PL Debt: The Finance Ministry's Public Debt Department Director Piotr Marczak said that Poland financed around 30% of its 2011 borrowing needs at end-February and holds approximately PLN 26bn in zloty and foreign currency. The amount of foreign currency exceeds full-year debt servicing needs. He also said that the stock of securities held by non-residents increased by PLN 4.3 to PLN 132.5bn. This indicates lower issuance plans going forwards and is positive for bond yields but also underlines the vulnerability of the PLN bond market to a sell-off driven by foreign disinvestment. We forecast modestly lower yields at the long end of the PLN yield curve. Our strongest call is related to EURPLN where we see PLN strengthening to 3.74 by year-end as a direct consequence of rate hikes.

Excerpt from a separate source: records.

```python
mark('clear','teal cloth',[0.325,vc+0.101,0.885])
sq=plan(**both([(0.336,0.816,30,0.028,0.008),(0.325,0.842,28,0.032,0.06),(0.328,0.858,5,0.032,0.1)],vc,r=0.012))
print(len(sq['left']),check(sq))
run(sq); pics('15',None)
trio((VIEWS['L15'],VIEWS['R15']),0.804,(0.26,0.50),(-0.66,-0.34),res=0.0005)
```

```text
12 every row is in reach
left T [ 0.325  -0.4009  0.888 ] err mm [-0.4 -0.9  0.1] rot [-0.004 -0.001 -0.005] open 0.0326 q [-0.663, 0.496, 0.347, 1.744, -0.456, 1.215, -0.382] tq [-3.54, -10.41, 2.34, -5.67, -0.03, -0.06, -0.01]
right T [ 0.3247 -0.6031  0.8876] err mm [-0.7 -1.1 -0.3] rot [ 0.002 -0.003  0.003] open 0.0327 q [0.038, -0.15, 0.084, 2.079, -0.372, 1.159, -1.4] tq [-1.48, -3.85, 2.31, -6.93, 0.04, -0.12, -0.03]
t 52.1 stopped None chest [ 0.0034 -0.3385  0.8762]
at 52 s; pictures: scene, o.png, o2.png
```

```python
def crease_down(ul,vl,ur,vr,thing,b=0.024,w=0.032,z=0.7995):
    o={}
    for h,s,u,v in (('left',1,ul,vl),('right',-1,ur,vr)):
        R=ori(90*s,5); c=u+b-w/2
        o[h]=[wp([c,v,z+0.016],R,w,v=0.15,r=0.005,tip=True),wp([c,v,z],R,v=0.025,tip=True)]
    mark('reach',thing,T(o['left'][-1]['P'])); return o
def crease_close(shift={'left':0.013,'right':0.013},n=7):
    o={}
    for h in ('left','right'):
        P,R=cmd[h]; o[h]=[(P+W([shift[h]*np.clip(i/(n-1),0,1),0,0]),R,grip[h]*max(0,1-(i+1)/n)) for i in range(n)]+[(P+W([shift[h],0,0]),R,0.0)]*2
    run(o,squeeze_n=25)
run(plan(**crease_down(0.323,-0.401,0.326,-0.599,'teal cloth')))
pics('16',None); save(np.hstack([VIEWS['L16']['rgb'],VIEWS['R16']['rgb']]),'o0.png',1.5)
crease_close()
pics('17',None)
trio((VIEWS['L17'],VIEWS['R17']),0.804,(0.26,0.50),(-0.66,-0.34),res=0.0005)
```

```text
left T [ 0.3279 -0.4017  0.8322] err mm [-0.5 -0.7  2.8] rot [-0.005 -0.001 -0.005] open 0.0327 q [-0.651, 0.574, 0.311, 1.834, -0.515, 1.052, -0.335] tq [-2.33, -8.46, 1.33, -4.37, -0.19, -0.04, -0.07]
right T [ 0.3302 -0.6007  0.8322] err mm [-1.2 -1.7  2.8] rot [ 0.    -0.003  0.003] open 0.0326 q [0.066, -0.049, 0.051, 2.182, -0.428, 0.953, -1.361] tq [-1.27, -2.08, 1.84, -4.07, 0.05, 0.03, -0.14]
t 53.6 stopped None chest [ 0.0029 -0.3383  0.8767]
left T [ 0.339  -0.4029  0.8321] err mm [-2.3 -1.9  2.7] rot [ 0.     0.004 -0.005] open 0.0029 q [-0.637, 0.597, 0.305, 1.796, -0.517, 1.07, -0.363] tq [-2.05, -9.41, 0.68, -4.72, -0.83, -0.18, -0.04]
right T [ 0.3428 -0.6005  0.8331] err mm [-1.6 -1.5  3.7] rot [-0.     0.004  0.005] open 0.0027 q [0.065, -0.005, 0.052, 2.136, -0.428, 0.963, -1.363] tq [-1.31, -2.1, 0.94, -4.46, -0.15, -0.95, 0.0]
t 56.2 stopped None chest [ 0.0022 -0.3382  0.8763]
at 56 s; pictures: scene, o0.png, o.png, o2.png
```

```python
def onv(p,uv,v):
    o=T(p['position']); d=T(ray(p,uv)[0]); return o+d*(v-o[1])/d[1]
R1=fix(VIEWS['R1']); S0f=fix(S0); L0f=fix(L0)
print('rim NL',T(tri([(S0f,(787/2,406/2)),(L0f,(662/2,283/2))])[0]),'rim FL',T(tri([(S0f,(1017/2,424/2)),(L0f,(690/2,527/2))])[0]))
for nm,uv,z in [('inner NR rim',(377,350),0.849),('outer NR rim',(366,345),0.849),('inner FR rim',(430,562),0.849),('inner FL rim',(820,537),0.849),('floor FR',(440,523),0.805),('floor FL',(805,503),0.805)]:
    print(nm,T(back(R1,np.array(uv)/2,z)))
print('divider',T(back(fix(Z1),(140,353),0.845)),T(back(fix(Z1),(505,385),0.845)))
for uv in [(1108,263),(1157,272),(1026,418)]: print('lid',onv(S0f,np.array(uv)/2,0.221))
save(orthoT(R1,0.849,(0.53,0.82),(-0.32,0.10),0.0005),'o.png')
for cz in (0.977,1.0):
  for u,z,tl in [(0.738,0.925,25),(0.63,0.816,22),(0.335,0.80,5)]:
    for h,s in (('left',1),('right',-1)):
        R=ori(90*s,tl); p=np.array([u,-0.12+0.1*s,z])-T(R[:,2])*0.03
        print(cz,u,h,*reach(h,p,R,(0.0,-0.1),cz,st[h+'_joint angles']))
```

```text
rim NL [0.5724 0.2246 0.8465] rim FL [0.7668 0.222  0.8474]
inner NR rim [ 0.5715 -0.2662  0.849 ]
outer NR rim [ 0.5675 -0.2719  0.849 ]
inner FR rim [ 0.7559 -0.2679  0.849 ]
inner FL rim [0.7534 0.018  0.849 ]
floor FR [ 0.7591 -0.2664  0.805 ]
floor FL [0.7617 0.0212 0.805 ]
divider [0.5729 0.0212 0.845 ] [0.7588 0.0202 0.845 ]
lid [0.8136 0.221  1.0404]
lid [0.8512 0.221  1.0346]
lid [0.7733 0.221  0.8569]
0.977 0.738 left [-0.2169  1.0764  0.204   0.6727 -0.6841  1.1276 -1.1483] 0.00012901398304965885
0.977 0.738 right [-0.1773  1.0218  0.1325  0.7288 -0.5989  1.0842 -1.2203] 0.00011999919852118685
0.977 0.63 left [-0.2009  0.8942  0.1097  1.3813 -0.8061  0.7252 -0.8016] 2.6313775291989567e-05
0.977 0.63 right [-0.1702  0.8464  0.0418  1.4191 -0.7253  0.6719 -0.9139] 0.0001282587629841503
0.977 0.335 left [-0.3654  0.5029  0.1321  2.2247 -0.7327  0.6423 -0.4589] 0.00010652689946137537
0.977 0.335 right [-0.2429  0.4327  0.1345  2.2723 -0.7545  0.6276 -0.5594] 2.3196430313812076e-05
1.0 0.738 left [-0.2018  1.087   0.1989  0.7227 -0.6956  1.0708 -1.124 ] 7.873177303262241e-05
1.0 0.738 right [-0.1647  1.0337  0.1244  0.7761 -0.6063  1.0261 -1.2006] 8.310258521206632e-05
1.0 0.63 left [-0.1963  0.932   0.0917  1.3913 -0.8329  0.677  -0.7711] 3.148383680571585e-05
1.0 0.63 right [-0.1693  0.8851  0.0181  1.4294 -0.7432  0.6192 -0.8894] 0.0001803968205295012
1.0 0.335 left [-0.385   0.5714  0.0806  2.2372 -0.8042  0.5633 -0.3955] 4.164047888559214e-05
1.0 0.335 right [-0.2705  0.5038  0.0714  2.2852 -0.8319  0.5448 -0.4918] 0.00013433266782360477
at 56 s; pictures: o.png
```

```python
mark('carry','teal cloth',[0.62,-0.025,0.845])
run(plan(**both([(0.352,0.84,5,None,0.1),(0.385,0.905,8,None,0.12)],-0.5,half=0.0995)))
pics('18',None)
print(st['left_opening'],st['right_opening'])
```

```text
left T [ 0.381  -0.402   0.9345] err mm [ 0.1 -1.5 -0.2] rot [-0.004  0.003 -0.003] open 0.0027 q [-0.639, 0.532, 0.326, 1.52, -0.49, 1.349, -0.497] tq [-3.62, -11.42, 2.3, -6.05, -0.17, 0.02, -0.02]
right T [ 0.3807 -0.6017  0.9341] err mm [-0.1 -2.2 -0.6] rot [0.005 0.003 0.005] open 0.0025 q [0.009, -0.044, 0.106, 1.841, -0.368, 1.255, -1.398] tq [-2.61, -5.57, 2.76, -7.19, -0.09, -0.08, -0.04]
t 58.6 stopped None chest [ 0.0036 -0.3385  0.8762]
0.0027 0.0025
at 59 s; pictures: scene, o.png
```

RO Money Market: On Monday, the NBR organized the first repo transaction since March 2010 and injected RON 2.2bn into the market at 6.25%. The maturity of the liquidity-providing operation is one week. This indicates that the NBR is uncomfortable with the recent increase of money market rates above the key rate. The governor recently said that the NBR is ready to provide liquidity to the market at any moment, but only short-term. We maintain our forecast for 5Y government yields at 6.6% in December, 70 bps lower than current levels.
Traders' comments:
SKK: A heavy issuance schedule in the Eurozone has been taken well at the outset of this week and sovereign spreads are generally better bid versus German benchmark bonds. Slovak bonds are holding steady with the recent flight to safety in Bunds opening up attractive spread levels.
HUF: HUF markets are rallying ahead of the fiscal announcement after some details were leaked ahead of schedule. The HUF popped 2 big figures vs the Euro yesterday and is once again testing the psychologically important level of 270. Bond yields fell an average of 20 bps across the curve on the back of the improvement in broad market sentiment with further potential if EURHUF breaks below 269.
PLN: The bond market had already anticipated lower issuance at the long end of the curve so the reaction to the MinFin comments was slightly positive but muted. All eyes are on the NBP rate decision scheduled for Thursday.
HRK: The market is steady as the 2011 Eurobond becomes due and a new USD Eurobond is widely anticipated.
CEE CDS & Credit: SovX CEE rallied again on the back of the extended rally in major equity indices as the US administration signaled its support for the immediate removal of Gadaffi. As is usual in times of increased volatility, the cash market is lagging the derivates market.